After Andreas approves of the new menu, Chef has another encounter with the spirit of the previous owner in a hidden chamber in the cellar filled with dried herbs and jarred reagents. She becomes convinced that it is the paranormal nature of the property that drove Magnus mad, and tears up the herb garden. On the day of the friends and family soft opening, Chef abruptly abandons the exotic menu. When Lucia protests, Chef insults her, and Lucia walks out. The soft open is a disaster. Chef begins hallucinating that all the freshly prepared food is rotting and moldy; she slices off the tip of her finger while preparing chives; a patron suffers an allergic reaction despite specifications made on the ticket; and Chef faints in the middle of the dining hall. Andreas reveals that Toli has backed out, and Andreas is struggling to bankroll the operation on his own.

On the eve of the grand opening, Andreas announces that Lucia will be the head chef and asks Chef to leave. He and Chef argue in the wine cellar, culminating with Chef threatening him with a crowbar, and Andreas locking her in. Chef attempts to escape through the hidden chamber but finds the exterior cellar door locked. The chamber begins to violently shake, exposing a hidden tunnel. Chef crawls through it but discovers a dead body within and in her panic to turn back, collapses the tunnel behind her. Chef has a vision that reveals the true nature of the previous owner. She was not a witch, but an herbalist and healer, who died attempting to dig herself an escape route from an angry mob. Chef uses the healer's trowel to dig her way to the surface, emerging in the herb garden. She has a peaceful encounter with the rabbit, but kills it and returns to the restaurant.

Back at the restaurant, the kitchen is struggling to serve the first course, and after Chef returns and makes a scene in the dining hall, a kitchen fire forces Andreas to evacuate the restaurant. He discovers Chef constructing a bonfire outside, and rebuilds the dining hall outdoors. With the help of Lucia and the rest of the kitchen staff, Chef builds a makeshift kitchen around the bonfire. Using the rabbit and plants from the healer's garden, they prepare a stew. Both Marcello and Hiral are impressed and moved by the dish. As diners and staff both celebrate this success, Chef has a moment of solitude and reflection, appreciating the work of her predecessor and embracing the legacy of this place.

== Cast ==
- Ariana DeBose as Chef
- Barbie Ferreira as Lucia
- Arian Moayed as Andreas
- Marton Csokas as Marcello
- Mikkel Bratt Silset as Erik Haas
- Amara Karan as Hiral Sen
- Gabriel Drake as Alvin

== Production ==
In August 2022, Amazon Studios and Blumhouse Television announced House of Spoils which is being written and directed by Bridget Savage Cole and Danielle Krudy with Ariana DeBose, Barbie Ferreira and Arian Moayed set to star. Principal photography on the film began in August 2022 in Hungary.

==Release==
House of Spoils premiered at Fantastic Fest on September 21, 2024, before streaming on Amazon Prime Video on October 3.

== Reception ==

=== Critical response ===
 Metacritic, which uses a weighted average, assigned the film a score of 42 out of 100, based on 5 critics, indicating "mixed or average" reviews.

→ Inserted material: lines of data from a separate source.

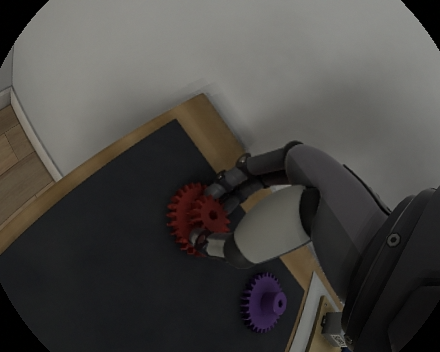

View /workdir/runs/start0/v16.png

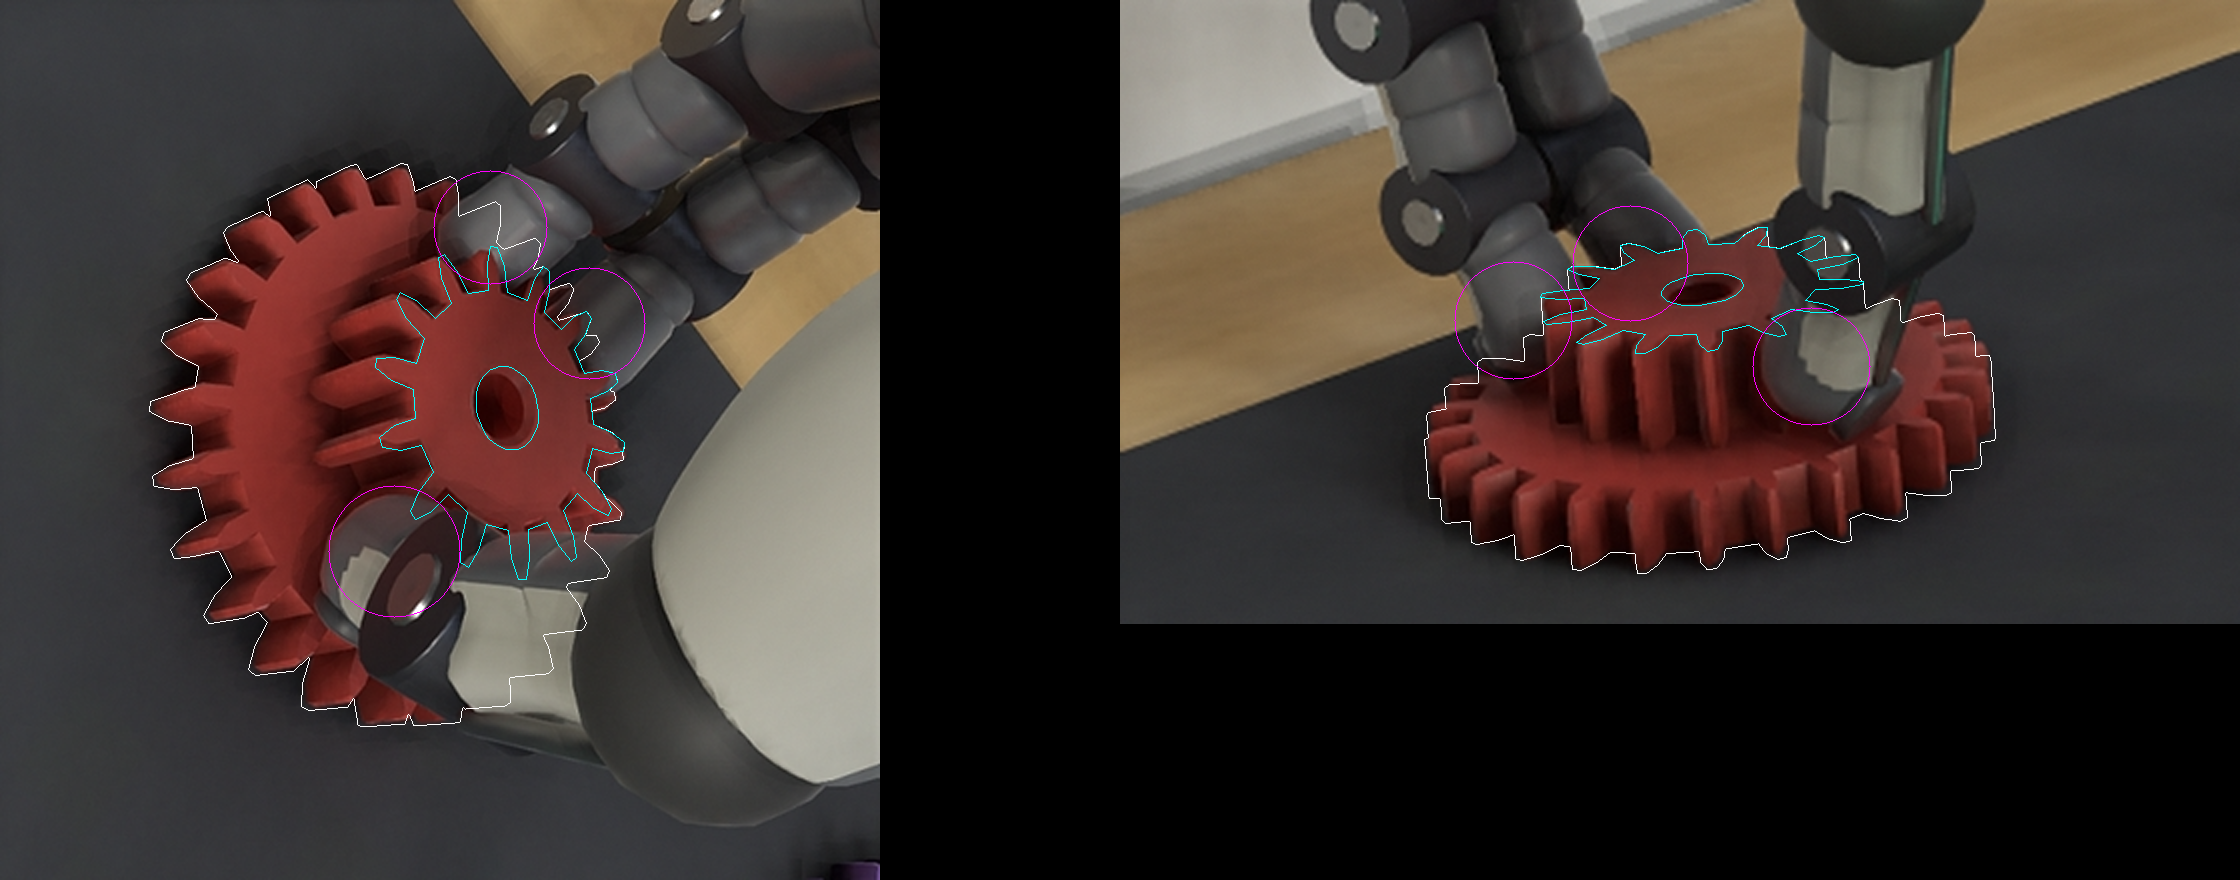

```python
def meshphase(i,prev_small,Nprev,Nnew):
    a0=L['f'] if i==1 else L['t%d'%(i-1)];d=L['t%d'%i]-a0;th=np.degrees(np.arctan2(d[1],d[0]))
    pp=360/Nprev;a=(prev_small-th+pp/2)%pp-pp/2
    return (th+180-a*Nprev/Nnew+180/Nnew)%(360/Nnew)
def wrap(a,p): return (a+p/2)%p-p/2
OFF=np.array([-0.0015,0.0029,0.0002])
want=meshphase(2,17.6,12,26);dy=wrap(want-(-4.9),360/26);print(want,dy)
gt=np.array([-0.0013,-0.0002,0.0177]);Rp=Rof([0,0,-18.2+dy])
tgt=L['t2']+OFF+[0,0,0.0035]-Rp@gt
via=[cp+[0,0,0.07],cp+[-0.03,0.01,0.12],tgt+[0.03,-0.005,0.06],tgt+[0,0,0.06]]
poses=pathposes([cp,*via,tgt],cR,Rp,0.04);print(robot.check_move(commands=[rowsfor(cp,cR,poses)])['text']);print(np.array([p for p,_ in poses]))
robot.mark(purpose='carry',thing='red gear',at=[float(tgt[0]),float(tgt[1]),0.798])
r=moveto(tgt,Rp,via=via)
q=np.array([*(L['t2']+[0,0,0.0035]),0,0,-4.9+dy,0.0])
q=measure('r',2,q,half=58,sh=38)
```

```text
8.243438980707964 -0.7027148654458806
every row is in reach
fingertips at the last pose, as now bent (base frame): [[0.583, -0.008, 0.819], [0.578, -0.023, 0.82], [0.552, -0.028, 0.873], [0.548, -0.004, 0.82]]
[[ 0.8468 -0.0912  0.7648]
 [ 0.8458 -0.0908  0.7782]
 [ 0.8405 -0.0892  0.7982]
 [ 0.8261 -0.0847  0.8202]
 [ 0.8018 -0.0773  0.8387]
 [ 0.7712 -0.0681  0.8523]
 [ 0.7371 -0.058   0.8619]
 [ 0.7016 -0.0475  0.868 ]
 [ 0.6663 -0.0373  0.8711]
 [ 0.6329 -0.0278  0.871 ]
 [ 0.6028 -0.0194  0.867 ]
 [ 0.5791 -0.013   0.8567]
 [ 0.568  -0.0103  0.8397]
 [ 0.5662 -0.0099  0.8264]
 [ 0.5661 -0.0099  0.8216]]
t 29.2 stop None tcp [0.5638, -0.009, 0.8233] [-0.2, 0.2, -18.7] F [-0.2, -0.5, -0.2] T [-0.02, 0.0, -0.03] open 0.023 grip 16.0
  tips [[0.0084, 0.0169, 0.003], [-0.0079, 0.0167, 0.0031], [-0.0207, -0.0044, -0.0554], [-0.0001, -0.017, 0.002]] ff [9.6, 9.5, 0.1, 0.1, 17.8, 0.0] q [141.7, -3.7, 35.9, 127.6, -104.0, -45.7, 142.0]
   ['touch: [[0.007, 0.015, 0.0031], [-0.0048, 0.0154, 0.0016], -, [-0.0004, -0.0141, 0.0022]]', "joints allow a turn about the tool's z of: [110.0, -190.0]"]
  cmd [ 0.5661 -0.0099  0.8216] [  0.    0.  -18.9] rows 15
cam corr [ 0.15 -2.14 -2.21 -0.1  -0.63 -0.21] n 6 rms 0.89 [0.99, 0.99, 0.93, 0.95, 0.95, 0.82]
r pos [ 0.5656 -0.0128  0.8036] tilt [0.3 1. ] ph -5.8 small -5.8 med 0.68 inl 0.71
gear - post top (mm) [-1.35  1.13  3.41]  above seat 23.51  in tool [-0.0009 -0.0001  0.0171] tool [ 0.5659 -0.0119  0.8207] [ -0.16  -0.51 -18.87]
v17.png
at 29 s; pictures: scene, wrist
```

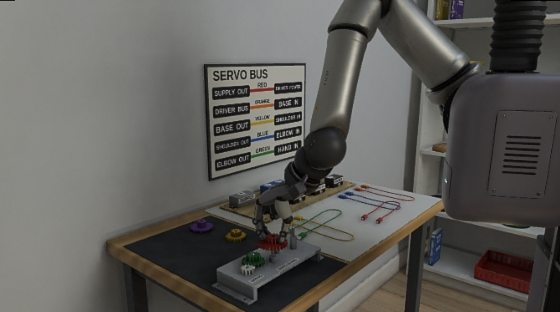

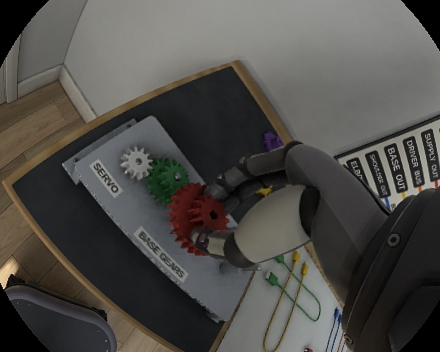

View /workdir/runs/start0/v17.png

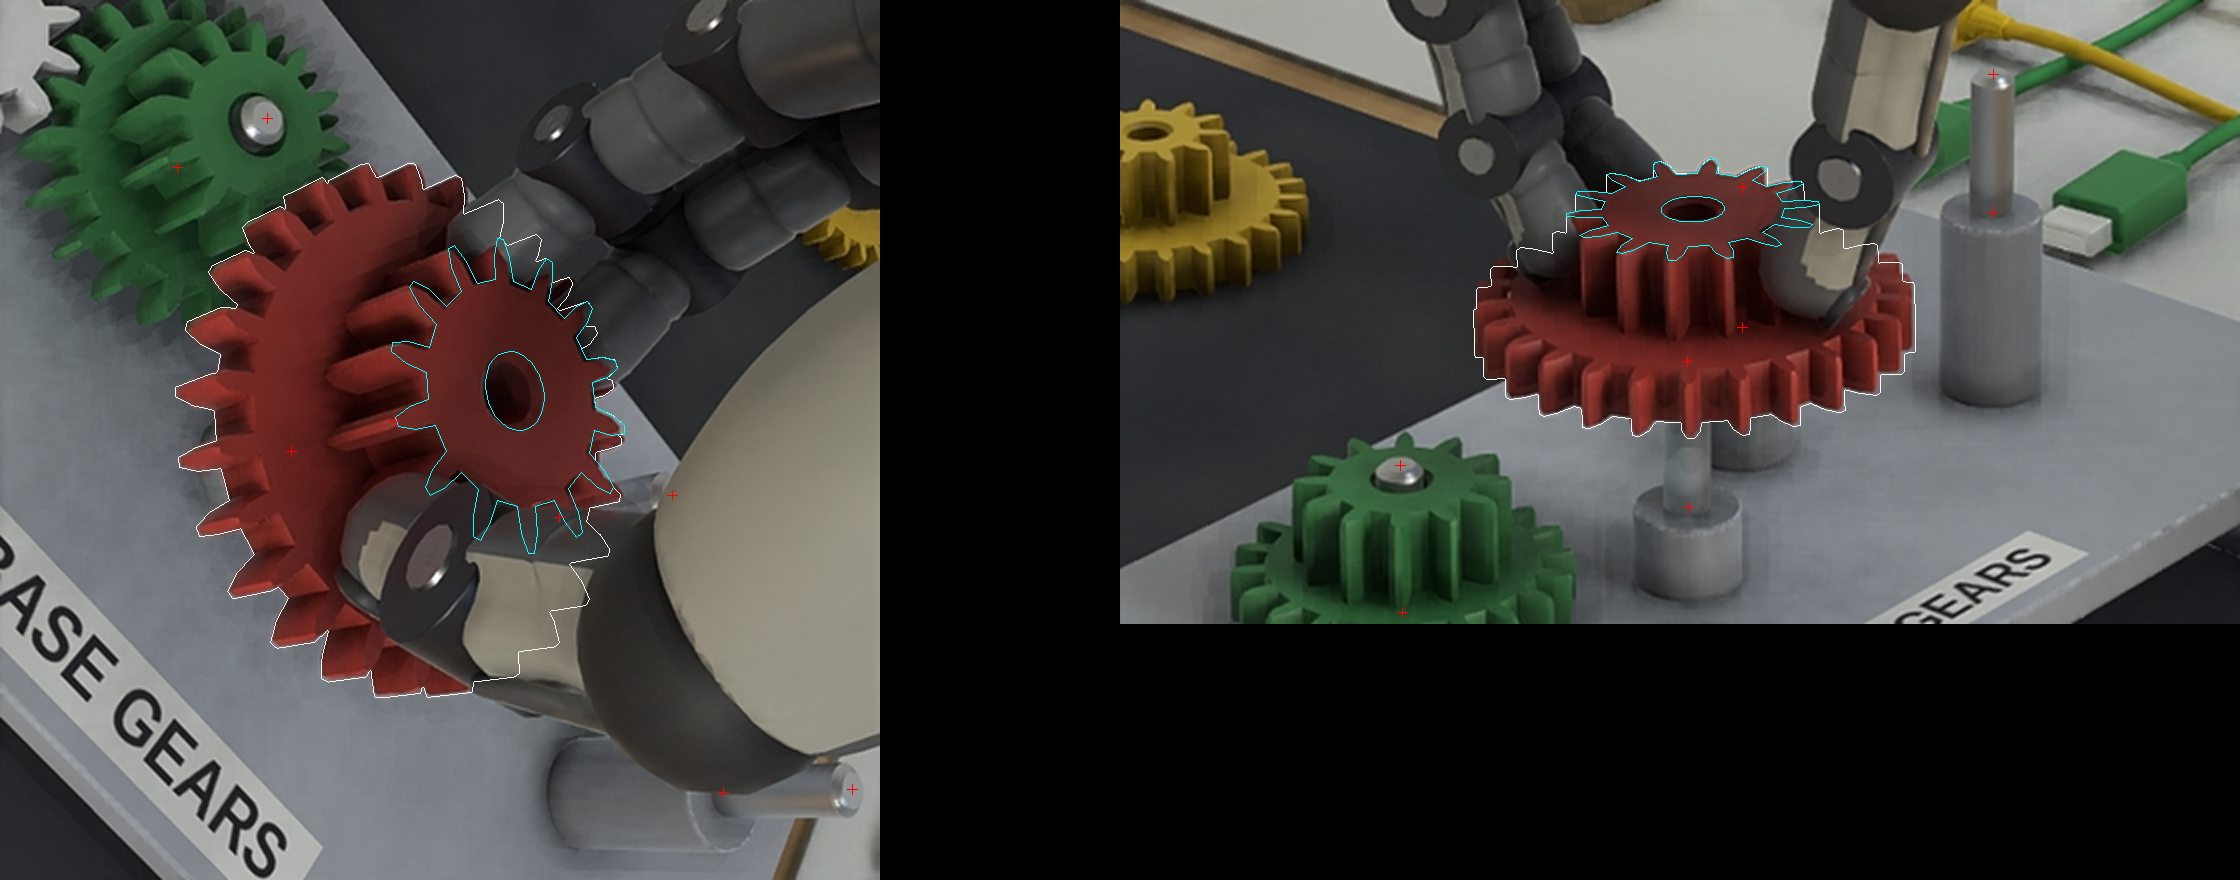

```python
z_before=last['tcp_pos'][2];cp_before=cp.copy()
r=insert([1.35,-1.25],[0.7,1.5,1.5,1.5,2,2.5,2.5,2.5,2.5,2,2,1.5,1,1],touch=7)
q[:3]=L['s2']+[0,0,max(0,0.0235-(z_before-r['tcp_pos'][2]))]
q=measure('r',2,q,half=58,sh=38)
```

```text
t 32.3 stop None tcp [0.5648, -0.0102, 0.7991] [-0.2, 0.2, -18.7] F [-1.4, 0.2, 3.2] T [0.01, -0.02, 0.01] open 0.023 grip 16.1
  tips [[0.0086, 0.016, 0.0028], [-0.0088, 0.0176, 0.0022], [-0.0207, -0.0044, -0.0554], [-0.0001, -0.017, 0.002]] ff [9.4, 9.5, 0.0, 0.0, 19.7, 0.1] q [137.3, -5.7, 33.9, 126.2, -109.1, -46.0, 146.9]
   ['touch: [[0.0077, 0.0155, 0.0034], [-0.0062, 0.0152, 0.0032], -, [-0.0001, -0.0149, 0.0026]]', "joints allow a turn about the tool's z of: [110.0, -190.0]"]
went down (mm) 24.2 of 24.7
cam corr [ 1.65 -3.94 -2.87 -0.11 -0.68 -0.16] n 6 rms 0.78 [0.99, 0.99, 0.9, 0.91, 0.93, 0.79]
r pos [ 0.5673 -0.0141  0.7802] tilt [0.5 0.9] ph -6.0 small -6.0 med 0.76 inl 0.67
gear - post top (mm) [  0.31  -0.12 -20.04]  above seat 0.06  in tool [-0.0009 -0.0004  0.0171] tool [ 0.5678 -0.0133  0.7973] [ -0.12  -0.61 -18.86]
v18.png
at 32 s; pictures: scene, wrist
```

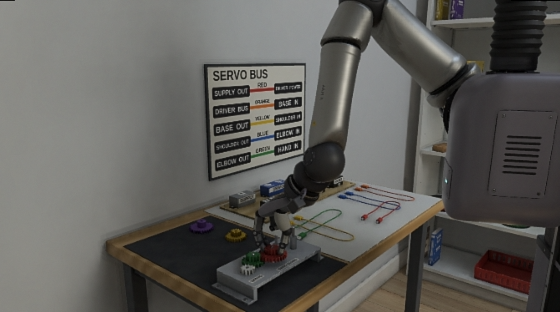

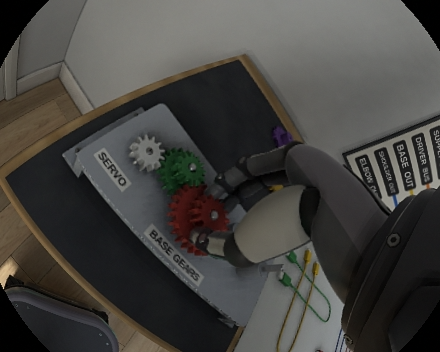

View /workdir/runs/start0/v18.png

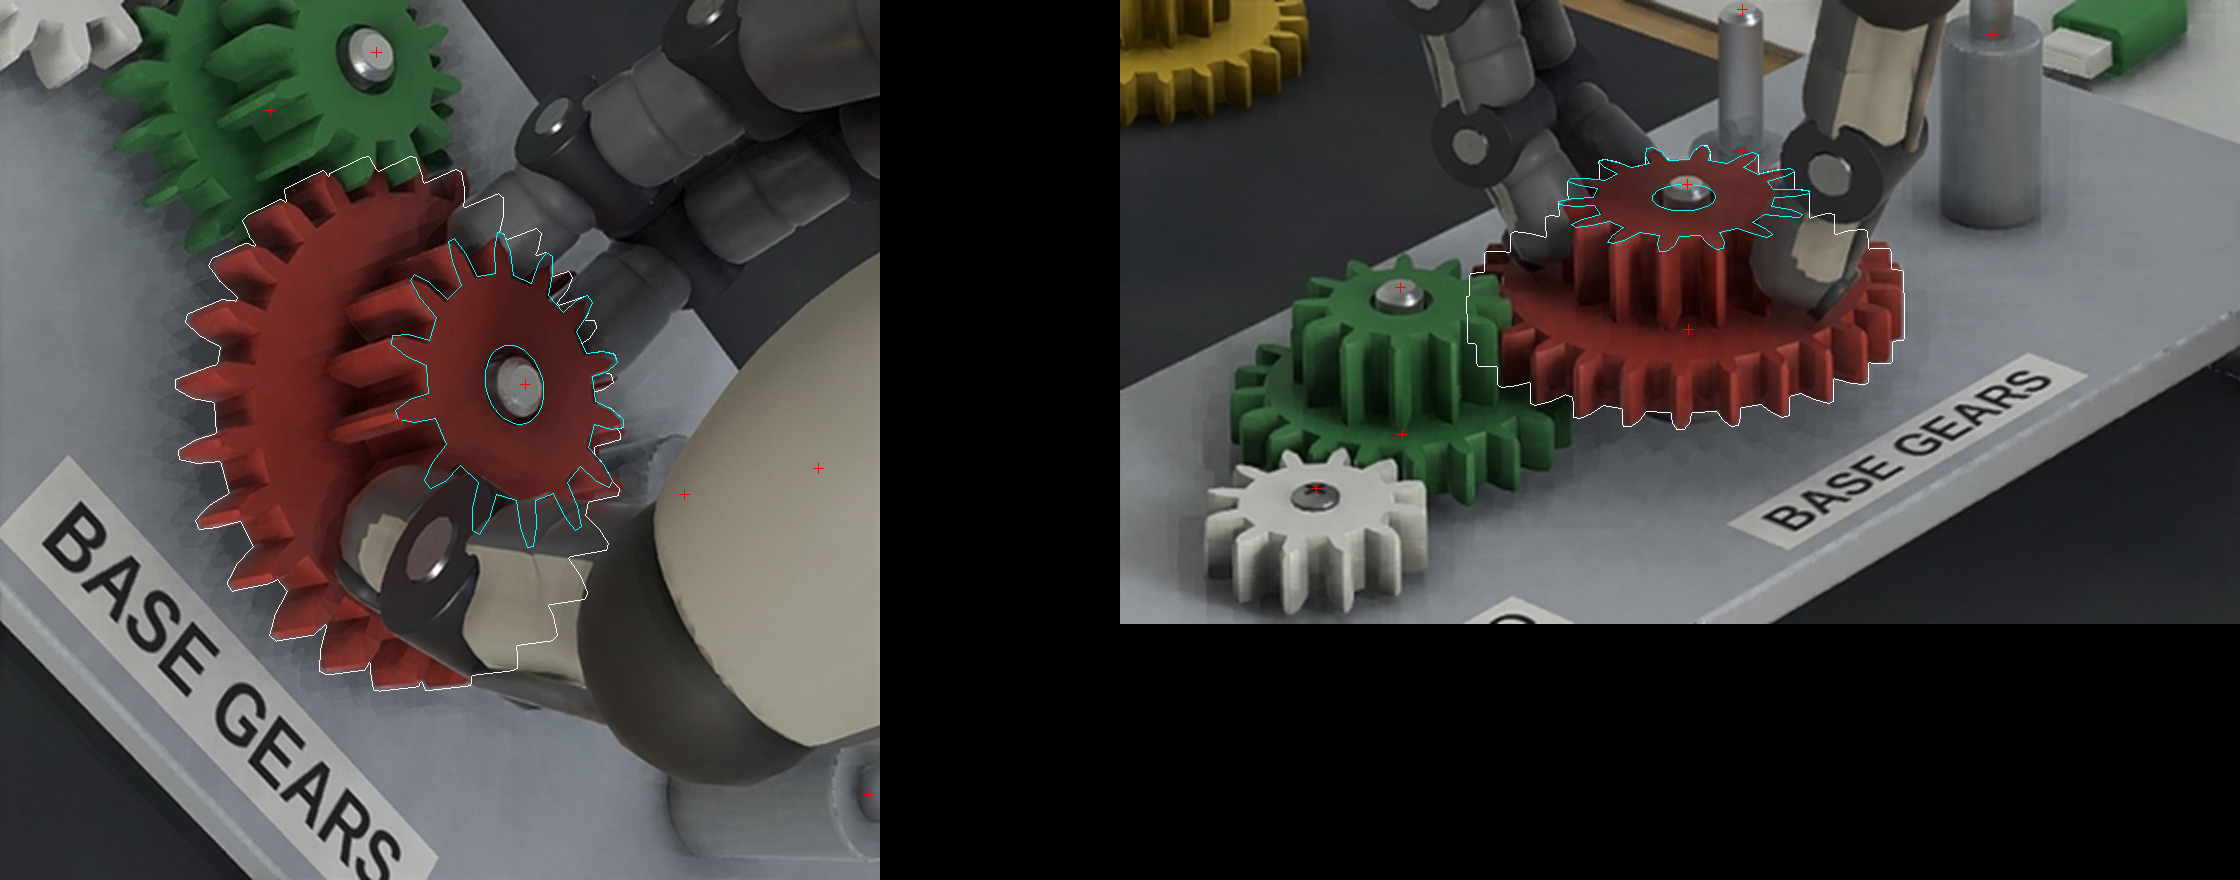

Benjamin Lee of The Guardian awarded the film three out of five stars, commending Ariana DeBose for her "vivid screen presence." However, he was critical of the movie’s overall execution, remarking that "it works best when focusing on the challenges of opening a new restaurant, with the tension of designing a menu being far more terrifying than any malevolent spirit."

John Serba of Decider also praised Ariana DeBose's performance, noting that she imbues her character, Chef, with a "prickly sensibility" that complements her ambition. However, he criticized the screenplay for not fully supporting DeBose’s portrayal, stating that it "ultimately fails the actress by not fully fleshing out the character." Santanu Das of Hindustan Times commented, "[House of Spoils is] too distracted by its own choices to make any commentary about consumer culture. The finale leaves a laughably bad aftertaste. There is not enough meat here to chew, not enough texture in its construct to ponder upon, and far too few thrills that ultimately leave you hungry for more. No chef!"